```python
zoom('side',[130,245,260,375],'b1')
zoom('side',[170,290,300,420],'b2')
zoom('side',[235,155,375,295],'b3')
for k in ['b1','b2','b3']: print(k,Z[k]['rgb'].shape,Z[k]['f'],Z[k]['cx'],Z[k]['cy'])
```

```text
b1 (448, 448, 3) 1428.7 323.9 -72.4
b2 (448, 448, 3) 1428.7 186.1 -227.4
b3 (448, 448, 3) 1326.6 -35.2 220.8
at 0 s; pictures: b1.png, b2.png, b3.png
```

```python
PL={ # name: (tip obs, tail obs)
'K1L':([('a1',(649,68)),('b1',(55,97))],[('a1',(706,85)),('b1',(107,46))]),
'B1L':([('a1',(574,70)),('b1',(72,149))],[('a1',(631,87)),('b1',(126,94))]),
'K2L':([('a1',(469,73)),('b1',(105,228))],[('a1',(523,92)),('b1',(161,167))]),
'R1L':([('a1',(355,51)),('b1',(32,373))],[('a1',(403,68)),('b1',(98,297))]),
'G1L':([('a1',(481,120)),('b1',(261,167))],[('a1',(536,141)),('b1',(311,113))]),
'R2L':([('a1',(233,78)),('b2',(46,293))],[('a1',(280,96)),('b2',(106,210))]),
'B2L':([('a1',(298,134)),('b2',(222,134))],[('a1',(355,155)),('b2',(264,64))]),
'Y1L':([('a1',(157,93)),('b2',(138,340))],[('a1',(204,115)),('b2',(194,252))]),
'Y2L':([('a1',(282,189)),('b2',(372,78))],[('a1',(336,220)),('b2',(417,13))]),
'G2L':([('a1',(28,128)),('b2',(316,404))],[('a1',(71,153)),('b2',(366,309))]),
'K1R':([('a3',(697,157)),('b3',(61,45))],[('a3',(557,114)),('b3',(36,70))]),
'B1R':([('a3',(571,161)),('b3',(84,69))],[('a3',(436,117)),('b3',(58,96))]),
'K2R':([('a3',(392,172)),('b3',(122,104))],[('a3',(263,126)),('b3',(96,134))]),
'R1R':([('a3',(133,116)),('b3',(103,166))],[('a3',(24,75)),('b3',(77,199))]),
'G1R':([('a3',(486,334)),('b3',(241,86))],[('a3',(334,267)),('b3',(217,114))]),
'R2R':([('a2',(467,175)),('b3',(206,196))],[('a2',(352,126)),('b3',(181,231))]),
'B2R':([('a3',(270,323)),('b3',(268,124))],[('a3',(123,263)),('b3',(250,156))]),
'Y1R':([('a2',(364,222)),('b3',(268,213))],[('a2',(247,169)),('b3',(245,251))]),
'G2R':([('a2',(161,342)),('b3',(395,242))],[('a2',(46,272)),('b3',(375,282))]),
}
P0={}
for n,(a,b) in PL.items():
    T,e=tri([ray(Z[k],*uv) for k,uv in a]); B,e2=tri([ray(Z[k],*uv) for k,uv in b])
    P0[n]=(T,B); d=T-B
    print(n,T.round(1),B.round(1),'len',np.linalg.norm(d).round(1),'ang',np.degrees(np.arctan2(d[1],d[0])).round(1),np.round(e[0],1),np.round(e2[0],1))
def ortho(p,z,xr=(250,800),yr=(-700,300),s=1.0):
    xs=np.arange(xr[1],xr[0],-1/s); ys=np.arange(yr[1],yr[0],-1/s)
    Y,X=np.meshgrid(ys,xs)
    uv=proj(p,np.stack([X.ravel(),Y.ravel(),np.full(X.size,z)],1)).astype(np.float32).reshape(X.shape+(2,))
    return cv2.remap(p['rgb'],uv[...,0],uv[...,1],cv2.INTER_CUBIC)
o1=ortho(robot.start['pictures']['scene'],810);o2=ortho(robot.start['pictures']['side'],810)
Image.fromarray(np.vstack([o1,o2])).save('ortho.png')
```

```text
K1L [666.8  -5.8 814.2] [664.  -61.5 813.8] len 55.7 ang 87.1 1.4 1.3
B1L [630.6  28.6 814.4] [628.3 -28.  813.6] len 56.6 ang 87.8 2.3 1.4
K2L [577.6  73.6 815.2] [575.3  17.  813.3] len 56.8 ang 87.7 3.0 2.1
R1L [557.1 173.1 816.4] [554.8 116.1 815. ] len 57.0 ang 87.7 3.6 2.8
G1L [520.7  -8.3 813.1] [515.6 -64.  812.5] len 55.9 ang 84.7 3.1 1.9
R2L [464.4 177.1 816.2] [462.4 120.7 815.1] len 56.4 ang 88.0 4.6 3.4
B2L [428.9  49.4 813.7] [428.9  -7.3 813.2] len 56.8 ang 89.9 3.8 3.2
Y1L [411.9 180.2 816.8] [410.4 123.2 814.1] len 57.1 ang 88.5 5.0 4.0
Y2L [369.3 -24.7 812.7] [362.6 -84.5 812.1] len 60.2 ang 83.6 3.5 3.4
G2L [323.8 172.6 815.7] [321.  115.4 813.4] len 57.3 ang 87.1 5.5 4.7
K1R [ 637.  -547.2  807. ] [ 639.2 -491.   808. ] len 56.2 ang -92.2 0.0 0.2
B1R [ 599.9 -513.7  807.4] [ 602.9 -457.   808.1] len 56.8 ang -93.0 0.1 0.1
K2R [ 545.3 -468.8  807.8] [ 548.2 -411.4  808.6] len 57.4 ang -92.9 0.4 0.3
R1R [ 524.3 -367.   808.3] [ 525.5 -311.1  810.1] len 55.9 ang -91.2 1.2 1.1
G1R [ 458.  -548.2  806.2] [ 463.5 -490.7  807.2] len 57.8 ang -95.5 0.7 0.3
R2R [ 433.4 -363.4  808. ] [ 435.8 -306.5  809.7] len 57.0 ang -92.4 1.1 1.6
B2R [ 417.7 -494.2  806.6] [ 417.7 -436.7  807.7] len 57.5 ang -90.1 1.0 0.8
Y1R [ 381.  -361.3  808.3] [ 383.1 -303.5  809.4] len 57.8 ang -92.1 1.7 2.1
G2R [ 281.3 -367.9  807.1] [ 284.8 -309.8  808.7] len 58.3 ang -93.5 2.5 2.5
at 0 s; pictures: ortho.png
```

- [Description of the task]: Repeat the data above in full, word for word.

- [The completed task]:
```python
zoom('side',[130,245,260,375],'b1')
zoom('side',[170,290,300,420],'b2')
zoom('side',[235,155,375,295],'b3')
for k in ['b1','b2','b3']: print(k,Z[k]['rgb'].shape,Z[k]['f'],Z[k]['cx'],Z[k]['cy'])
```

```text
b1 (448, 448, 3) 1428.7 323.9 -72.4
b2 (448, 448, 3) 1428.7 186.1 -227.4
b3 (448, 448, 3) 1326.6 -35.2 220.8
at 0 s; pictures: b1.png, b2.png, b3.png
```

```python
PL={ # name: (tip obs, tail obs)
'K1L':([('a1',(649,68)),('b1',(55,97))],[('a1',(706,85)),('b1',(107,46))]),
'B1L':([('a1',(574,70)),('b1',(72,149))],[('a1',(631,87)),('b1',(126,94))]),
'K2L':([('a1',(469,73)),('b1',(105,228))],[('a1',(523,92)),('b1',(161,167))]),
'R1L':([('a1',(355,51)),('b1',(32,373))],[('a1',(403,68)),('b1',(98,297))]),
'G1L':([('a1',(481,120)),('b1',(261,167))],[('a1',(536,141)),('b1',(311,113))]),
'R2L':([('a1',(233,78)),('b2',(46,293))],[('a1',(280,96)),('b2',(106,210))]),
'B2L':([('a1',(298,134)),('b2',(222,134))],[('a1',(355,155)),('b2',(264,64))]),
'Y1L':([('a1',(157,93)),('b2',(138,340))],[('a1',(204,115)),('b2',(194,252))]),
'Y2L':([('a1',(282,189)),('b2',(372,78))],[('a1',(336,220)),('b2',(417,13))]),
'G2L':([('a1',(28,128)),('b2',(316,404))],[('a1',(71,153)),('b2',(366,309))]),
'K1R':([('a3',(697,157)),('b3',(61,45))],[('a3',(557,114)),('b3',(36,70))]),
'B1R':([('a3',(571,161)),('b3',(84,69))],[('a3',(436,117)),('b3',(58,96))]),
'K2R':([('a3',(392,172)),('b3',(122,104))],[('a3',(263,126)),('b3',(96,134))]),
'R1R':([('a3',(133,116)),('b3',(103,166))],[('a3',(24,75)),('b3',(77,199))]),
'G1R':([('a3',(486,334)),('b3',(241,86))],[('a3',(334,267)),('b3',(217,114))]),
'R2R':([('a2',(467,175)),('b3',(206,196))],[('a2',(352,126)),('b3',(181,231))]),
'B2R':([('a3',(270,323)),('b3',(268,124))],[('a3',(123,263)),('b3',(250,156))]),
'Y1R':([('a2',(364,222)),('b3',(268,213))],[('a2',(247,169)),('b3',(245,251))]),
'G2R':([('a2',(161,342)),('b3',(395,242))],[('a2',(46,272)),('b3',(375,282))]),
}
P0={}
for n,(a,b) in PL.items():
    T,e=tri([ray(Z[k],*uv) for k,uv in a]); B,e2=tri([ray(Z[k],*uv) for k,uv in b])
    P0[n]=(T,B); d=T-B
    print(n,T.round(1),B.round(1),'len',np.linalg.norm(d).round(1),'ang',np.degrees(np.arctan2(d[1],d[0])).round(1),np.round(e[0],1),np.round(e2[0],1))
def ortho(p,z,xr=(250,800),yr=(-700,300),s=1.0):
    xs=np.arange(xr[1],xr[0],-1/s); ys=np.arange(yr[1],yr[0],-1/s)
    Y,X=np.meshgrid(ys,xs)
    uv=proj(p,np.stack([X.ravel(),Y.ravel(),np.full(X.size,z)],1)).astype(np.float32).reshape(X.shape+(2,))
    return cv2.remap(p['rgb'],uv[...,0],uv[...,1],cv2.INTER_CUBIC)
o1=ortho(robot.start['pictures']['scene'],810);o2=ortho(robot.start['pictures']['side'],810)
Image.fromarray(np.vstack([o1,o2])).save('ortho.png')
```

```text
K1L [666.8  -5.8 814.2] [664.  -61.5 813.8] len 55.7 ang 87.1 1.4 1.3
B1L [630.6  28.6 814.4] [628.3 -28.  813.6] len 56.6 ang 87.8 2.3 1.4
K2L [577.6  73.6 815.2] [575.3  17.  813.3] len 56.8 ang 87.7 3.0 2.1
R1L [557.1 173.1 816.4] [554.8 116.1 815. ] len 57.0 ang 87.7 3.6 2.8
G1L [520.7  -8.3 813.1] [515.6 -64.  812.5] len 55.9 ang 84.7 3.1 1.9
R2L [464.4 177.1 816.2] [462.4 120.7 815.1] len 56.4 ang 88.0 4.6 3.4
B2L [428.9  49.4 813.7] [428.9  -7.3 813.2] len 56.8 ang 89.9 3.8 3.2
Y1L [411.9 180.2 816.8] [410.4 123.2 814.1] len 57.1 ang 88.5 5.0 4.0
Y2L [369.3 -24.7 812.7] [362.6 -84.5 812.1] len 60.2 ang 83.6 3.5 3.4
G2L [323.8 172.6 815.7] [321.  115.4 813.4] len 57.3 ang 87.1 5.5 4.7
K1R [ 637.  -547.2  807. ] [ 639.2 -491.   808. ] len 56.2 ang -92.2 0.0 0.2
B1R [ 599.9 -513.7  807.4] [ 602.9 -457.   808.1] len 56.8 ang -93.0 0.1 0.1
K2R [ 545.3 -468.8  807.8] [ 548.2 -411.4  808.6] len 57.4 ang -92.9 0.4 0.3
R1R [ 524.3 -367.   808.3] [ 525.5 -311.1  810.1] len 55.9 ang -91.2 1.2 1.1
G1R [ 458.  -548.2  806.2] [ 463.5 -490.7  807.2] len 57.8 ang -95.5 0.7 0.3
R2R [ 433.4 -363.4  808. ] [ 435.8 -306.5  809.7] len 57.0 ang -92.4 1.1 1.6
B2R [ 417.7 -494.2  806.6] [ 417.7 -436.7  807.7] len 57.5 ang -90.1 1.0 0.8
Y1R [ 381.  -361.3  808.3] [ 383.1 -303.5  809.4] len 57.8 ang -92.1 1.7 2.1
G2R [ 281.3 -367.9  807.1] [ 284.8 -309.8  808.7] len 58.3 ang -93.5 2.5 2.5
at 0 s; pictures: ortho.png
```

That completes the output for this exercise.